A semantic cache stores past prompt-response pairs and serves new requests from the cache when the incoming request's embedding is sufficiently close to a stored one. The model call is skipped entirely. Done well, a semantic cache cuts AI cost and p95 latency by 40–70% on workloads where users ask variations of the same thing.
When it pays back.
Workloads with high query duplication: customer support FAQ, documentation Q&A, product search, internal knowledge assistants. If your top 100 queries account for over a third of traffic, semantic caching is almost always a net win.
Anatomy.
- Embed the incoming query. Same embedding model used for retrieval works.
- Lookup nearest neighbor in the cache's vector index, with a strict similarity threshold (typically 0.95+).
- Serve if hit, otherwise call the model and store the new (embedding, query, response) tuple.

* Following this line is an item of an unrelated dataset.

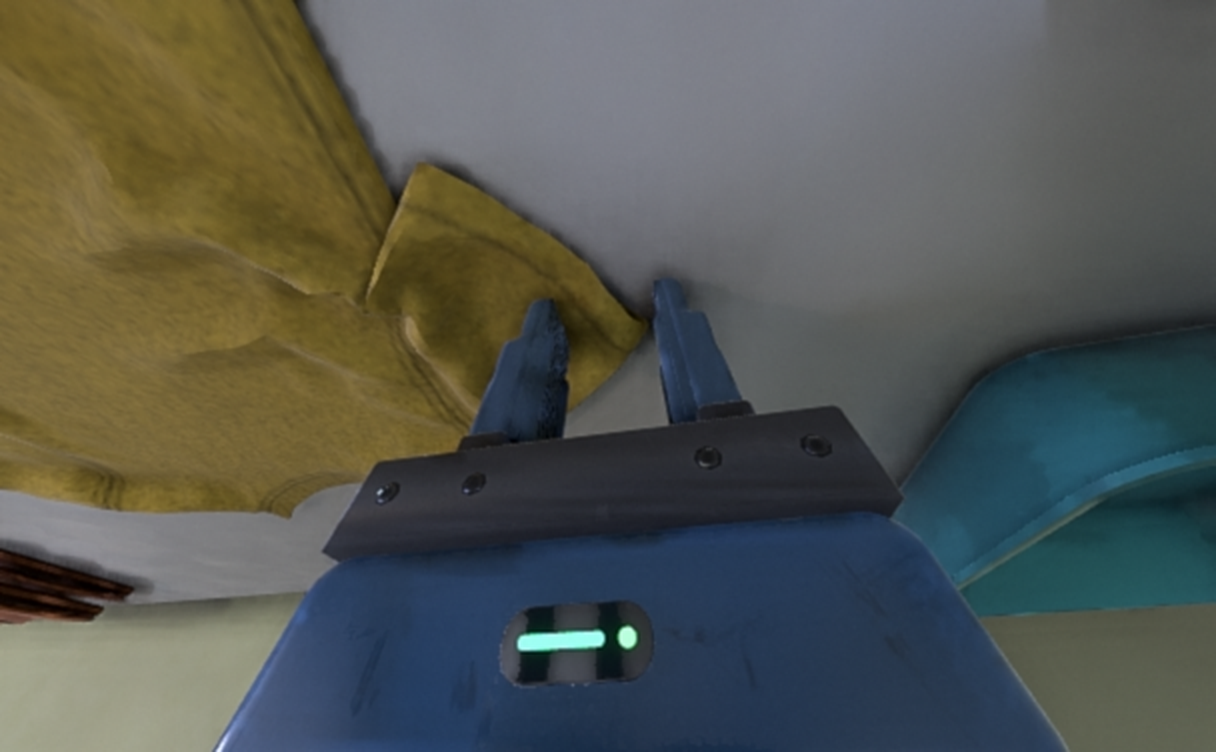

- Invalidate on knowledge changes. Any cached response tied to documents that have been updated must be evicted.
Common gotchas.
Threshold too low → false positives (wrong cached answer served). Threshold too high → cache rarely hits. The eval harness measures both error rates, and the threshold is tuned against the workload. Cache invalidation when knowledge changes is the second-hardest part of semantic caching, after threshold tuning.
Frequently asked.
- What is a semantic cache?
- A semantic cache stores past prompt-response pairs and serves new requests from the cache when the new request's embedding is sufficiently close to a stored one. The model call is skipped. Done well, it cuts cost and p95 latency by 40–70% on workloads with high query duplication.
- Is semantic caching the same as prompt caching?
- No. Prompt caching (Anthropic, OpenAI) reuses the model's computed key-value state for an identical prompt prefix to skip work on the model side. Semantic caching skips the model call entirely by serving a stored response for an embedding-similar query. They're complementary — use both.
- When should I not use a semantic cache?
- Workloads where every query is genuinely unique (creative writing, ad-hoc analysis), workloads where the same query should produce different responses based on per-user context the embedding doesn't capture, or workloads where the knowledge base updates faster than cache invalidation can keep up.
- What threshold should I set?
- Start at cosine similarity 0.95–0.97 and measure both false-positive rate (wrong cached answer served) and hit rate against the eval harness. Lower the threshold if hit rate is too low for the budget target; raise it if you see hallucinated-cache responses in QA review.